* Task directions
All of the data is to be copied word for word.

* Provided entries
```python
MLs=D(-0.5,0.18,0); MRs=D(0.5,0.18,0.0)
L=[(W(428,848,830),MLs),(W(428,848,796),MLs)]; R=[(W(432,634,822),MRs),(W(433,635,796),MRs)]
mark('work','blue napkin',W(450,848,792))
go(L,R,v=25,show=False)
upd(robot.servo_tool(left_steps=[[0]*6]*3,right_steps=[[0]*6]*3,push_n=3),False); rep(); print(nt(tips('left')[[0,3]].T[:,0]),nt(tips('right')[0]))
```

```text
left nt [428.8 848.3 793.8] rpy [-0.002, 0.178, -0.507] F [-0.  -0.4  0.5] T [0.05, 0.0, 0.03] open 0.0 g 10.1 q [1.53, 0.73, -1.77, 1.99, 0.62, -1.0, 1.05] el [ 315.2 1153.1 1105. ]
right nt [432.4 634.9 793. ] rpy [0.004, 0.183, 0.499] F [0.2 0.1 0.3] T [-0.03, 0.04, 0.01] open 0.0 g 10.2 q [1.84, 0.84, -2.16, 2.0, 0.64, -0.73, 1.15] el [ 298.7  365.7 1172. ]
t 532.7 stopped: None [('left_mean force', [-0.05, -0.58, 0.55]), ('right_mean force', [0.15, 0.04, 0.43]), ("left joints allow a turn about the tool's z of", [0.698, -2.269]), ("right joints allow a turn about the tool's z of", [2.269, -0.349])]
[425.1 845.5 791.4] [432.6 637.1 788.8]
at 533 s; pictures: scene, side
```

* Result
```python
MLs=D(-0.5,0.18,0); MRs=D(0.5,0.18,0.0)
L=[(W(428,848,830),MLs),(W(428,848,796),MLs)]; R=[(W(432,634,822),MRs),(W(433,635,796),MRs)]
mark('work','blue napkin',W(450,848,792))
go(L,R,v=25,show=False)
upd(robot.servo_tool(left_steps=[[0]*6]*3,right_steps=[[0]*6]*3,push_n=3),False); rep(); print(nt(tips('left')[[0,3]].T[:,0]),nt(tips('right')[0]))
```

```text
left nt [428.8 848.3 793.8] rpy [-0.002, 0.178, -0.507] F [-0.  -0.4  0.5] T [0.05, 0.0, 0.03] open 0.0 g 10.1 q [1.53, 0.73, -1.77, 1.99, 0.62, -1.0, 1.05] el [ 315.2 1153.1 1105. ]
right nt [432.4 634.9 793. ] rpy [0.004, 0.183, 0.499] F [0.2 0.1 0.3] T [-0.03, 0.04, 0.01] open 0.0 g 10.2 q [1.84, 0.84, -2.16, 2.0, 0.64, -0.73, 1.15] el [ 298.7  365.7 1172. ]
t 532.7 stopped: None [('left_mean force', [-0.05, -0.58, 0.55]), ('right_mean force', [0.15, 0.04, 0.43]), ("left joints allow a turn about the tool's z of", [0.698, -2.269]), ("right joints allow a turn about the tool's z of", [2.269, -0.349])]
[425.1 845.5 791.4] [432.6 637.1 788.8]
at 533 s; pictures: scene, side
```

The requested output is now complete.